Некоторое время она молчала, затем провела рукой по его волосам.
– Иногда я мечтаю о смерти Уильяма, – наконец решилась Грейс, – мечтаю наяву, не во сне. Это ужасно!
– Я и сам иногда думаю об этом, – пожал плечами Шарп.
– Я хочу, чтобы Уильям упал за борт, – продолжила она, – или свалился с лестницы.
Особенно если подтолкнуть его, подумал Шарп, но тут же отбросил эту мысль. Убить шантажиста Брейсуэйта – это одно, но вина лорда Уильяма состояла лишь в том, что он вел себя заносчиво и высокомерно, а также имел несчастье быть мужем его возлюбленной. К тому же лорд Уильям не имел привычки спускаться в трюм или ночами разгуливать по палубе.
– Если он умрет, – прошептала Грейс, – я разбогатею. Продам лондонский дом и переселюсь в деревню. Заведу библиотеку и камин, буду гулять с собаками. Ты поселишься вместе со мной. Я стану миссис Ричард Шарп.
На мгновение Шарпу показалось, что он ослышался.
– Как же ты будешь жить без общества?
– Ненавижу общество! – выпалила Грейс. – Пустые разговоры, недалекие люди, бесконечное соперничество! Мне нравится жить затворницей и чтобы книги стояли от пола до потолка.
– А мне чем прикажешь заниматься?
– Будешь любить меня и ревновать к соседям.
– Ну, с этим я справлюсь, – согласился Шарп. Он понимал, что мечтам Грейс суждено остаться мечтами, вот только если бы лорд Уильям действительно покинул сей мир! – В каюте твоего мужа есть орудийный порт? – спросил Шарп.
– Есть, а что?
– Да так, – пожал плечами Шарп, размышляя о том, как проникнуть в каюту его светлости.
Однако по здравом размышлении отверг и эту идею. Каюта лорда Уильяма находилась недалеко от штурвала. Вряд ли Шарпу удастся незаметно от вахтенного офицера проникнуть туда, убить его светлость и избавиться от трупа. Даже скрип дверцы порта могут услышать.
– У него превосходное здоровье, – вздохнула леди Грейс назавтра, – он ни разу не болел!
– Его могут убить при штурме «Ревенана».
Грейс улыбнулась:
– Он забьется в трюм, любимый, и просидит все сражение под ватерлинией!

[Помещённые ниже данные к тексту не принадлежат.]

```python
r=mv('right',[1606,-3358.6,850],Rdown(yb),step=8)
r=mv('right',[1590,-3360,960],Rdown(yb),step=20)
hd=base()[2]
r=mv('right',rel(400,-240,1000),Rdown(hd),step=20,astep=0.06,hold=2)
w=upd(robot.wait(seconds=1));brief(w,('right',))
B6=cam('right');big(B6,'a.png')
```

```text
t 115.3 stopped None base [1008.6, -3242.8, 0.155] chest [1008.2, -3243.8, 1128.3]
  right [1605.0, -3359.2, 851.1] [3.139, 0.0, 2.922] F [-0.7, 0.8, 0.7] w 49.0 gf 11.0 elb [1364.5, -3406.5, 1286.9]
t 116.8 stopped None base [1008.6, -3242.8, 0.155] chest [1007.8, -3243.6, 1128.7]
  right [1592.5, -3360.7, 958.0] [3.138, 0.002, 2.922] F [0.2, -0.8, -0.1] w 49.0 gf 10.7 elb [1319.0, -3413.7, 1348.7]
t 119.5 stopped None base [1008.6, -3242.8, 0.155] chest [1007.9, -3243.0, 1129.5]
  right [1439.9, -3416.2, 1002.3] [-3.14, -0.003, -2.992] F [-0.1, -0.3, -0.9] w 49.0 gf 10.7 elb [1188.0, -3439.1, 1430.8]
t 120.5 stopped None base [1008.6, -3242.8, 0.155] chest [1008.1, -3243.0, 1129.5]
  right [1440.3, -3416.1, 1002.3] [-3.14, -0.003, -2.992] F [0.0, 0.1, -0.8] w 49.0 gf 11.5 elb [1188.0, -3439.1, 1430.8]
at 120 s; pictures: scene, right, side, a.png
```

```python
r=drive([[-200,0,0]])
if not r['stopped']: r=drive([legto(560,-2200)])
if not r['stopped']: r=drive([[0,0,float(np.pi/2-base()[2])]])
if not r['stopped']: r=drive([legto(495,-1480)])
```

– Но ведь он мужчина! – удивился Шарп. – Он должен сражаться!
– Уильям – политик, дорогой мой, их тоже иногда убивают, но политики не сражаются. Он как-то сказал мне, что его жизнь слишком ценна, чтобы ею рисковать! Впрочем, в Англии Уильям будет со скромной гордостью утверждать, что первым кинулся на абордаж, а я, как верная жена, буду улыбаться и молчать. Политики все такие.
За дверью раздались шаги. Шарп внимательно прислушивался, ожидая, что шаги удалятся, но на сей раз кто-то остановился прямо за дверью каюты. Грейс сжала его руку. Раздался стук. Шарп не ответил. Стук повторился, затем неизвестный принялся трясти дверь.
– Кто там? – Шарп постарался, чтобы голос звучал сонно.
– Мичман Коллиа, сэр.
– Что вам нужно?
– Вас хочет видеть капитан, сэр.
– Скажите, что я буду через минуту, Гарри. – Сердце Шарпа забилось учащенно.
– Придется идти, – прошептала Грейс.
Шарп оделся, застегнул пояс, поцеловал Грейс и отпер дверь. Чейз стоял у перил левого борта, выглядывая на горизонте паруса «Ревенана».
– Вы искали меня, сэр? – спросил Шарп.
– Не я, Шарп. Вы понадобились лорду Уильяму.
– Лорду Уильяму? Зачем? – удивленно спросил Шарп.
Чейз приподнял бровь, намекая, что Шарпу должно быть виднее, и мотнул головой в сторону салона. Шарп снова вспомнил о письме, которым угрожал Брейсуэйт, поправил мундир и постучал в дверь салона.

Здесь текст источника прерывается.